Justice prosecutors and FBI agents feared that the White House was ready to acquiesce to demands from House Speaker J. Dennis Hastert (R-Ill.) and other lawmakers that the materials be returned to the Louisiana congressman, who is the subject of a criminal probe by the FBI. Vice President Cheney's chief of staff, David S. Addington, was among the leading White House critics of the FBI raid, telling officials at Justice and on Capitol Hill that he believed the search was questionable, several sources familiar with his views said.

Administration officials said yesterday that the specter of top-level resignations or firings at Justice and the FBI was a crucial turning point in the standoff, helping persuade President Bush to announce a cease-fire on Thursday. Bush ordered that the Jefferson materials be sealed for 45 days while Justice officials and House lawmakers work out their differences, while also making it clear that he expected the case against Jefferson to proceed.

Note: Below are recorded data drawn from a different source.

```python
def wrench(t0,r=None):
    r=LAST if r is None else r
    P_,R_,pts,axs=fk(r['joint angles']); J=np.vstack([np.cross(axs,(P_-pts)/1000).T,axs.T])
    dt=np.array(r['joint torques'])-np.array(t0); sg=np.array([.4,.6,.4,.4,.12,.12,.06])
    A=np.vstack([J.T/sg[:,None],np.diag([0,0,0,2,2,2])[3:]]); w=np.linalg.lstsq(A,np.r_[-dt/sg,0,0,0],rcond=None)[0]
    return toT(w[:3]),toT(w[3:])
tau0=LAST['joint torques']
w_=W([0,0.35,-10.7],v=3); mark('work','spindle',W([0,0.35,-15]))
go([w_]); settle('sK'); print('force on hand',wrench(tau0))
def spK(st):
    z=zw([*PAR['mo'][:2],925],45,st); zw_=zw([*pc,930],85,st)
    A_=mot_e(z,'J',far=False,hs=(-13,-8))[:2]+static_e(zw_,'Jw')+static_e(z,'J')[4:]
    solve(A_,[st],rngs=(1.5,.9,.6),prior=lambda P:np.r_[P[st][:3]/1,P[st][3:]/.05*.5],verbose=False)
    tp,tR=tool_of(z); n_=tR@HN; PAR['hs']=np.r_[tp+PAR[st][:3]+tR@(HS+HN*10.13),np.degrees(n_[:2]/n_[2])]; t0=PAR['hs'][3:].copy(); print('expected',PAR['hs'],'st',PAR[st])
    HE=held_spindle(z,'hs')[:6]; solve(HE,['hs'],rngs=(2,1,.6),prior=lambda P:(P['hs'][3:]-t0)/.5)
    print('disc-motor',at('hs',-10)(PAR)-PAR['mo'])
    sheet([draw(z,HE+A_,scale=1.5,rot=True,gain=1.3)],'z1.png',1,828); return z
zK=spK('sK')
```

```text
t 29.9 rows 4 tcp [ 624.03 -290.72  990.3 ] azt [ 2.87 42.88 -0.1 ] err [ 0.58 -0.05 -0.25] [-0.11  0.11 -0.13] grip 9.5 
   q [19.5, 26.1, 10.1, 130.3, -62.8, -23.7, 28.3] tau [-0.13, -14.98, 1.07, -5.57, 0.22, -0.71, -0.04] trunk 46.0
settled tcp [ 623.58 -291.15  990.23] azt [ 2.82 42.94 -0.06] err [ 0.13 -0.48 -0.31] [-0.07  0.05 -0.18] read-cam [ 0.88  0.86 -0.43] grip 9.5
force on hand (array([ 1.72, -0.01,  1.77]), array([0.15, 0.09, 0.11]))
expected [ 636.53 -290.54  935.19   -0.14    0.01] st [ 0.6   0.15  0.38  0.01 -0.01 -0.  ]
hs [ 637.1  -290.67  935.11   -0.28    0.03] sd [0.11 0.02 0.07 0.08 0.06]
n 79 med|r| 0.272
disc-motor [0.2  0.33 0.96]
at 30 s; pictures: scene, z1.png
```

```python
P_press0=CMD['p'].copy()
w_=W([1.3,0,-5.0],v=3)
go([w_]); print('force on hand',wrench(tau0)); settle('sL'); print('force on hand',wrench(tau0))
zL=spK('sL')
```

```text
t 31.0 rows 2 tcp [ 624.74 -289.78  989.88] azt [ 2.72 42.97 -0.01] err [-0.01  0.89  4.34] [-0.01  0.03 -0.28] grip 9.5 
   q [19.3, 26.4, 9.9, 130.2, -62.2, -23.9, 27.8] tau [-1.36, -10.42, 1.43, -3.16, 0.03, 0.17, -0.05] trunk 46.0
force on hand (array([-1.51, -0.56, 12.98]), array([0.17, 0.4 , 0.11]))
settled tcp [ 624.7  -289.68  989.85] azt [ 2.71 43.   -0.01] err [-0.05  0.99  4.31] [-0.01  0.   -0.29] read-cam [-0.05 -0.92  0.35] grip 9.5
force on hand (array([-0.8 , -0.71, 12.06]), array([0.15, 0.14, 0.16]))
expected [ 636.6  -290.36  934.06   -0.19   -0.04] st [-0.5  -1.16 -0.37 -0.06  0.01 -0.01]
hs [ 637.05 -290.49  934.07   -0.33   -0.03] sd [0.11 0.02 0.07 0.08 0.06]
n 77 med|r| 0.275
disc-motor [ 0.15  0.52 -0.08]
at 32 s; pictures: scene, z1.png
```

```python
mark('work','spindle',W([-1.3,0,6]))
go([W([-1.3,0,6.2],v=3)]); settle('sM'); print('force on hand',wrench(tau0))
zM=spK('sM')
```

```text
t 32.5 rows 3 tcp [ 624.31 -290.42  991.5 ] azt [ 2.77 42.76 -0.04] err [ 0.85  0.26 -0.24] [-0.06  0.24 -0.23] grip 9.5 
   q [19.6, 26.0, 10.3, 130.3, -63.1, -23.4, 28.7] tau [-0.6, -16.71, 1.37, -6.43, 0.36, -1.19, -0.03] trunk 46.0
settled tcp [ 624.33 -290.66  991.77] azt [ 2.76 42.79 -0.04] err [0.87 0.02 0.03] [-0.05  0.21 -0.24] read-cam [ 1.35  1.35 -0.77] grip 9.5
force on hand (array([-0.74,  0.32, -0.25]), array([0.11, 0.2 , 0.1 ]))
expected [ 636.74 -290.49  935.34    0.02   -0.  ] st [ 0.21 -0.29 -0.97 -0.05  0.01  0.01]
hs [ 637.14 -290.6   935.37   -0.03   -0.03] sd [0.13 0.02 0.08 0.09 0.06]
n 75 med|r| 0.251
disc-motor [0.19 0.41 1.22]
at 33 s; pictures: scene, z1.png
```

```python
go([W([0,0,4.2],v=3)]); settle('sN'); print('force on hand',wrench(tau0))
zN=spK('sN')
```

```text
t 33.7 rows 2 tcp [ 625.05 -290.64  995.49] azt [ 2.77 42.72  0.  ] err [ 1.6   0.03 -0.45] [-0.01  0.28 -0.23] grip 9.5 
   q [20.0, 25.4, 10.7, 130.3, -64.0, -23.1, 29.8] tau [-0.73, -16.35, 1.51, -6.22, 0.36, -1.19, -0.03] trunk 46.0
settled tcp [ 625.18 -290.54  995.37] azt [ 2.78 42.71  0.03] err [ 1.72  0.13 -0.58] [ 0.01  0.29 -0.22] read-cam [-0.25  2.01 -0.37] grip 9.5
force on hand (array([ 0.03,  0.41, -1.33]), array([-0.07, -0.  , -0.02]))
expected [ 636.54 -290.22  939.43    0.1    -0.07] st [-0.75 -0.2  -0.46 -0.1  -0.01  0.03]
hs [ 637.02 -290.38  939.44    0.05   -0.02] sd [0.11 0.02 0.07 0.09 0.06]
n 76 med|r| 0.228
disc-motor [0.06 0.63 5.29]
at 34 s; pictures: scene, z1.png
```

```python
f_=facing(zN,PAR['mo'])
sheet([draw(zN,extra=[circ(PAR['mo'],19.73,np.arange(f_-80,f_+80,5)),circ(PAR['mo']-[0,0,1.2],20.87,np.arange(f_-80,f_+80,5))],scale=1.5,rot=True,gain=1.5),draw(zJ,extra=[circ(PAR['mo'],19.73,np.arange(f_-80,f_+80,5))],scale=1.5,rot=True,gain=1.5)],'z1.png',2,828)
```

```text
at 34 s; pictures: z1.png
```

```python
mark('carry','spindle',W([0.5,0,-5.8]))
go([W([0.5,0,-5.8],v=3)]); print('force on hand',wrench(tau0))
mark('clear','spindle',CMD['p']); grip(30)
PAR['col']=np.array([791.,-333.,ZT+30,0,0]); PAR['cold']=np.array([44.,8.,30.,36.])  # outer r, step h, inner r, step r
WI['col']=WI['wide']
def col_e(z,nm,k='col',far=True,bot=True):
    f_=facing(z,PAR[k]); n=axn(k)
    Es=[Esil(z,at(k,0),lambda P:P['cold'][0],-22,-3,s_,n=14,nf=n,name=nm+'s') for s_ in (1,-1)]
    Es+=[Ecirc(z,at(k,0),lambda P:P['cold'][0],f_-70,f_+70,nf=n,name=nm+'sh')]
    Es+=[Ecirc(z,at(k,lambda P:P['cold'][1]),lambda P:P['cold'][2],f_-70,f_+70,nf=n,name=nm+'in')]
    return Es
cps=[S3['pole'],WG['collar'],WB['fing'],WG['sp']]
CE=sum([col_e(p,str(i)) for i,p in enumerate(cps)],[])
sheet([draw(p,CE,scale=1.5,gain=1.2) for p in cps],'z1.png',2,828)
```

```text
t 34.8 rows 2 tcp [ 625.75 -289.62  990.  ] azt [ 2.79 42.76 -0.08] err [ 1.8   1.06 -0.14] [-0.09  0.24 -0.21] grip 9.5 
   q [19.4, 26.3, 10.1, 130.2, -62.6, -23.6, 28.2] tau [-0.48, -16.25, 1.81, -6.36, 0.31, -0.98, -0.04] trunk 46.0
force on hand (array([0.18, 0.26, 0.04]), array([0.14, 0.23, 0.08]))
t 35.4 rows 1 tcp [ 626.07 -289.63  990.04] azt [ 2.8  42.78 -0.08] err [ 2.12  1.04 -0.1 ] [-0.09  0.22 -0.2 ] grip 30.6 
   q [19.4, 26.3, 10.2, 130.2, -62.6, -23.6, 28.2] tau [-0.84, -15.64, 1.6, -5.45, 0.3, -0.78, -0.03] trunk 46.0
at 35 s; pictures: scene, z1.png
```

White House officials were not informed of the search until it began last Saturday and did not immediately recognize the political ramifications, the sources said. By Sunday, however, as the 18-hour search continued, lawmakers began lodging complaints with the White House.
So, Gonzales OK'ed this without checking with the Cowboy? Wonder why? Didn't tell him, but is willing to quit over it. Hmmm.
Addington -- who had worked as a staffer in the House and whose boss, Cheney, once served as a congressman -- quickly emerged as a key internal critic of raiding the office of a sitting House member. He raised heated objections to the Justice Department's legal rationale for the search during a meeting Sunday with McNulty and others, according to several sources.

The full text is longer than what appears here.